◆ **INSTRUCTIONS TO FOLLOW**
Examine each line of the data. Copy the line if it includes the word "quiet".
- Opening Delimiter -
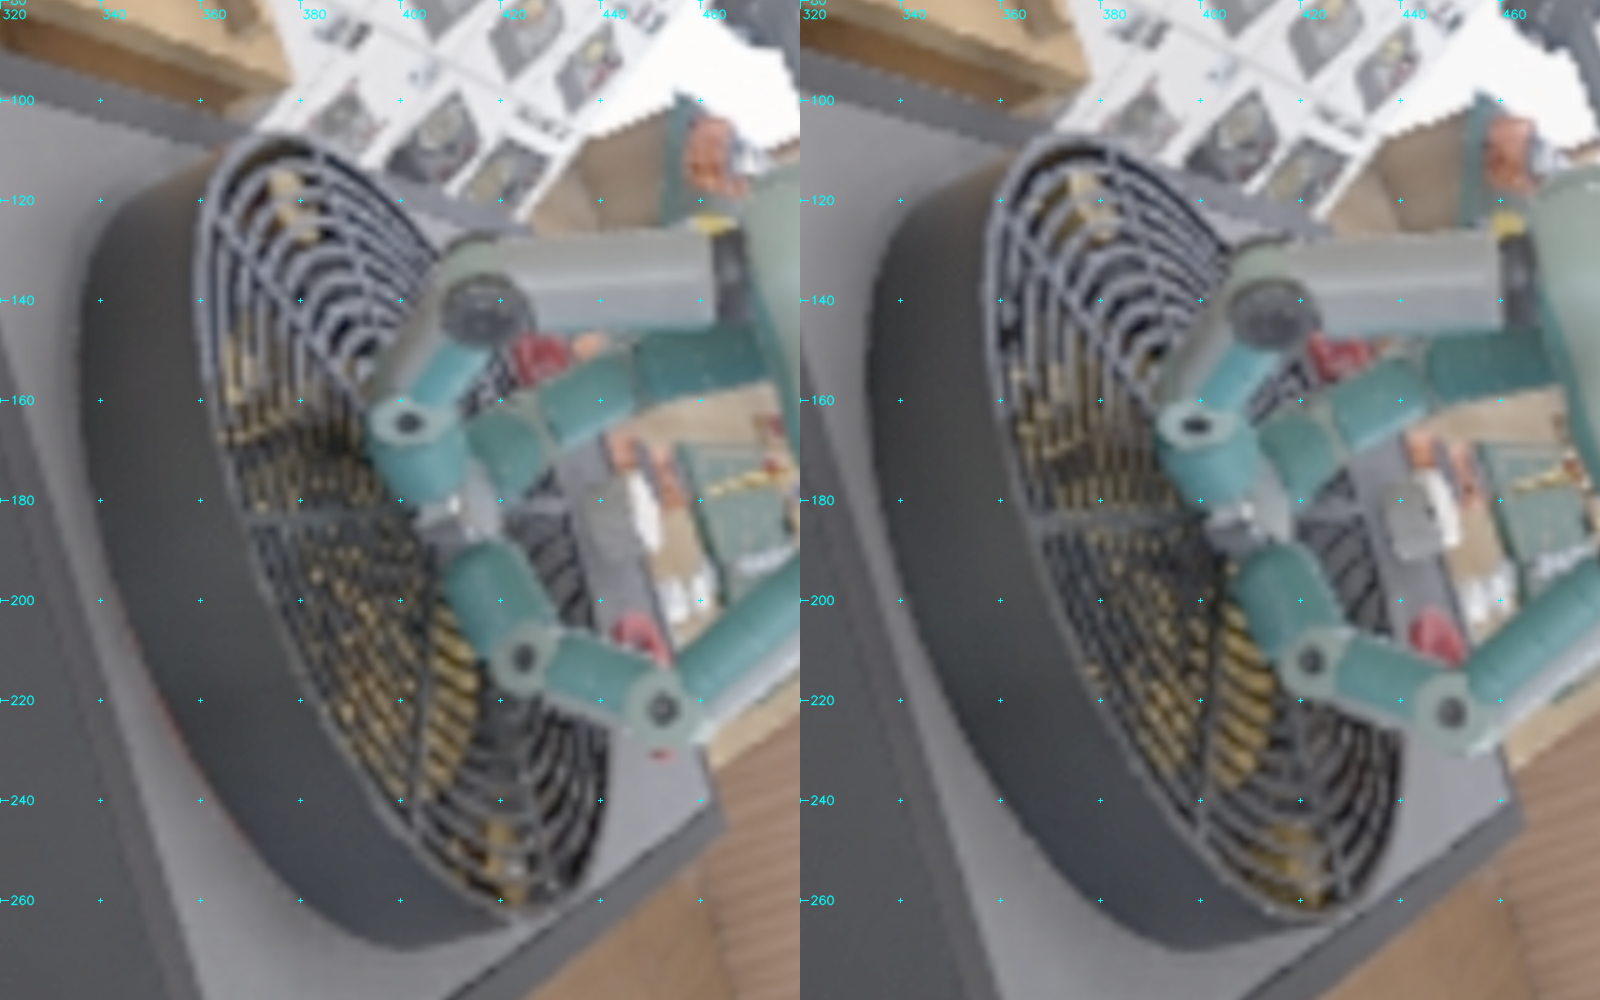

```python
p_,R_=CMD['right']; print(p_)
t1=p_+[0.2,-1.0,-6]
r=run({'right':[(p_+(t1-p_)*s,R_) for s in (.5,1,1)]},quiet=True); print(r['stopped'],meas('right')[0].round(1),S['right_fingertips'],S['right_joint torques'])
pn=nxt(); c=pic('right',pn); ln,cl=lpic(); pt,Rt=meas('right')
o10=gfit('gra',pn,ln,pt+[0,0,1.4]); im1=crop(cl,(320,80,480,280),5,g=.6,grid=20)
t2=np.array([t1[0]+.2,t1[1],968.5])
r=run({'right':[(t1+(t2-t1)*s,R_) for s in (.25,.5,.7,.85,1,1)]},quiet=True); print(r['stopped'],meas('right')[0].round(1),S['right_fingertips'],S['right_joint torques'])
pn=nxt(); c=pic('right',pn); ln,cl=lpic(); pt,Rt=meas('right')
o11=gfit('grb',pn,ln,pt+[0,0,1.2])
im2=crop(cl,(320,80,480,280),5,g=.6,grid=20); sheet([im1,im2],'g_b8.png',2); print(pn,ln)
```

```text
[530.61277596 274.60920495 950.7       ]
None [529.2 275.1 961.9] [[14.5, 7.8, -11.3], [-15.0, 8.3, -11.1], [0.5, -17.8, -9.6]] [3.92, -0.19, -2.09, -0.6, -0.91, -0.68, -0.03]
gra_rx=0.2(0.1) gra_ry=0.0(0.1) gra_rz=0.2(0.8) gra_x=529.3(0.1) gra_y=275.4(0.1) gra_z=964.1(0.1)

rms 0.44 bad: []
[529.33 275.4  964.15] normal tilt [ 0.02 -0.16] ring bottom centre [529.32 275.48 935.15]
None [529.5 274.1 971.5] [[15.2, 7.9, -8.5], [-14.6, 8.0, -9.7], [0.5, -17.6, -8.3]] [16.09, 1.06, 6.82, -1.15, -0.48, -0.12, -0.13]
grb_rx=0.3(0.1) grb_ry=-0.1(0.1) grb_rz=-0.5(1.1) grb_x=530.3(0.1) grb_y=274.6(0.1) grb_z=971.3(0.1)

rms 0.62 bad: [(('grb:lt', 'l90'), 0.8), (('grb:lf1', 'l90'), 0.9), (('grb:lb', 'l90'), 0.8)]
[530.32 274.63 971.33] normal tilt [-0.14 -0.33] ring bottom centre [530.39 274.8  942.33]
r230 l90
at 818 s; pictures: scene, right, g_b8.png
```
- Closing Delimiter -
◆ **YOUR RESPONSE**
r=run({'right':[(p_+(t1-p_)*s,R_) for s in (.5,1,1)]},quiet=True); print(r['stopped'],meas('right')[0].round(1),S['right_fingertips'],S['right_joint torques'])
r=run({'right':[(t1+(t2-t1)*s,R_) for s in (.25,.5,.7,.85,1,1)]},quiet=True); print(r['stopped'],meas('right')[0].round(1),S['right_fingertips'],S['right_joint torques'])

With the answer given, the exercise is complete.